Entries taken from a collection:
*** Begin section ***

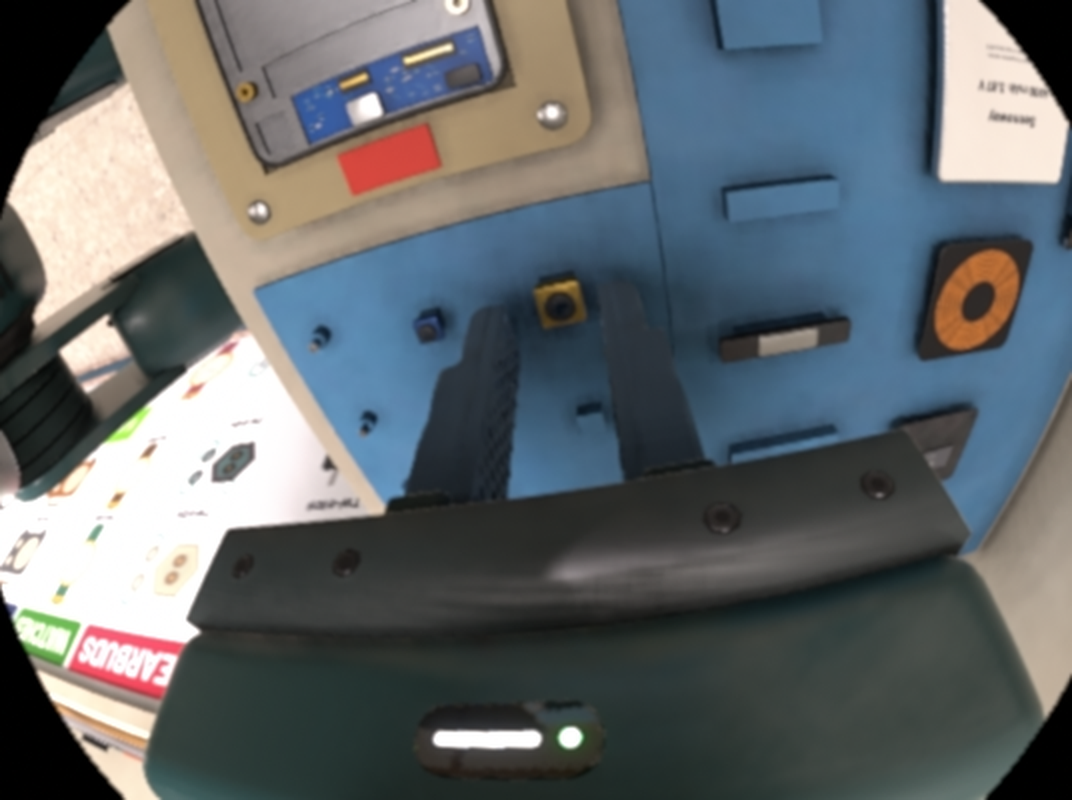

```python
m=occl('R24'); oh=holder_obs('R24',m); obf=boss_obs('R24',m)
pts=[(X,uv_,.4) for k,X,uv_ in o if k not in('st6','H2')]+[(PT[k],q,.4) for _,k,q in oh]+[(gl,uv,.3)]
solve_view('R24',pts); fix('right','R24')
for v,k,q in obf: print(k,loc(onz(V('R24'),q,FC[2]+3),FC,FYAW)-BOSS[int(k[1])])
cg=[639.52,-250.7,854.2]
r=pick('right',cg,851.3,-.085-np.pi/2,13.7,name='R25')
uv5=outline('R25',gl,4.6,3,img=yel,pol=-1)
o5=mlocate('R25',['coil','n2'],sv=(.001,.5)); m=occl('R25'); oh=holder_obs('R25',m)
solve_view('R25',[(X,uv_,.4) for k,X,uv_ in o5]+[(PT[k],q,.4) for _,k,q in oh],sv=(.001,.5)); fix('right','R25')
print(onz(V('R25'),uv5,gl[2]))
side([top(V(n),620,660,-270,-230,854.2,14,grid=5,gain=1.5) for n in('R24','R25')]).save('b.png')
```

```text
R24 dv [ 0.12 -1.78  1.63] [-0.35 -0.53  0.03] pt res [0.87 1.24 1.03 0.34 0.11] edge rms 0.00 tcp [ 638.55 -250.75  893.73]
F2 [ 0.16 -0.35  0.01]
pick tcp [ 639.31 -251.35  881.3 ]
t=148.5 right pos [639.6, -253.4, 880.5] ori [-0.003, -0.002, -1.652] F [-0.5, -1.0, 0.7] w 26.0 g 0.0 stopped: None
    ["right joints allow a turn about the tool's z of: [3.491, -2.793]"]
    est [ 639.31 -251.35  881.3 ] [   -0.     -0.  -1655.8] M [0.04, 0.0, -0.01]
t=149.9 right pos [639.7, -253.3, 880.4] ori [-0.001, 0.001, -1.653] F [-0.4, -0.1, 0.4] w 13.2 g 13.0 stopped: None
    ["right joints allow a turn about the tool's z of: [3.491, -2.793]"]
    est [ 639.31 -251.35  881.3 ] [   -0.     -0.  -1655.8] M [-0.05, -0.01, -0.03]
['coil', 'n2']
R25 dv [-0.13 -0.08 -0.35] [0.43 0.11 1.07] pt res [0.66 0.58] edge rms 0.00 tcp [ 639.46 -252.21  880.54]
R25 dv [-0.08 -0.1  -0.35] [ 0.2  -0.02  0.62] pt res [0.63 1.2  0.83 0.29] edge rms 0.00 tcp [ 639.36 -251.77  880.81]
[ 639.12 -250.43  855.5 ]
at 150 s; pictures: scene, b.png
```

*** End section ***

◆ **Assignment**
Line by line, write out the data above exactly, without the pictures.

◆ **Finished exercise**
```python
m=occl('R24'); oh=holder_obs('R24',m); obf=boss_obs('R24',m)
pts=[(X,uv_,.4) for k,X,uv_ in o if k not in('st6','H2')]+[(PT[k],q,.4) for _,k,q in oh]+[(gl,uv,.3)]
solve_view('R24',pts); fix('right','R24')
for v,k,q in obf: print(k,loc(onz(V('R24'),q,FC[2]+3),FC,FYAW)-BOSS[int(k[1])])
cg=[639.52,-250.7,854.2]
r=pick('right',cg,851.3,-.085-np.pi/2,13.7,name='R25')
uv5=outline('R25',gl,4.6,3,img=yel,pol=-1)
o5=mlocate('R25',['coil','n2'],sv=(.001,.5)); m=occl('R25'); oh=holder_obs('R25',m)
solve_view('R25',[(X,uv_,.4) for k,X,uv_ in o5]+[(PT[k],q,.4) for _,k,q in oh],sv=(.001,.5)); fix('right','R25')
print(onz(V('R25'),uv5,gl[2]))
side([top(V(n),620,660,-270,-230,854.2,14,grid=5,gain=1.5) for n in('R24','R25')]).save('b.png')
```

```text
R24 dv [ 0.12 -1.78  1.63] [-0.35 -0.53  0.03] pt res [0.87 1.24 1.03 0.34 0.11] edge rms 0.00 tcp [ 638.55 -250.75  893.73]
F2 [ 0.16 -0.35  0.01]
pick tcp [ 639.31 -251.35  881.3 ]
t=148.5 right pos [639.6, -253.4, 880.5] ori [-0.003, -0.002, -1.652] F [-0.5, -1.0, 0.7] w 26.0 g 0.0 stopped: None
    ["right joints allow a turn about the tool's z of: [3.491, -2.793]"]
    est [ 639.31 -251.35  881.3 ] [   -0.     -0.  -1655.8] M [0.04, 0.0, -0.01]
t=149.9 right pos [639.7, -253.3, 880.4] ori [-0.001, 0.001, -1.653] F [-0.4, -0.1, 0.4] w 13.2 g 13.0 stopped: None
    ["right joints allow a turn about the tool's z of: [3.491, -2.793]"]
    est [ 639.31 -251.35  881.3 ] [   -0.     -0.  -1655.8] M [-0.05, -0.01, -0.03]
['coil', 'n2']
R25 dv [-0.13 -0.08 -0.35] [0.43 0.11 1.07] pt res [0.66 0.58] edge rms 0.00 tcp [ 639.46 -252.21  880.54]
R25 dv [-0.08 -0.1  -0.35] [ 0.2  -0.02  0.62] pt res [0.63 1.2  0.83 0.29] edge rms 0.00 tcp [ 639.36 -251.77  880.81]
[ 639.12 -250.43  855.5 ]
at 150 s; pictures: scene, b.png
```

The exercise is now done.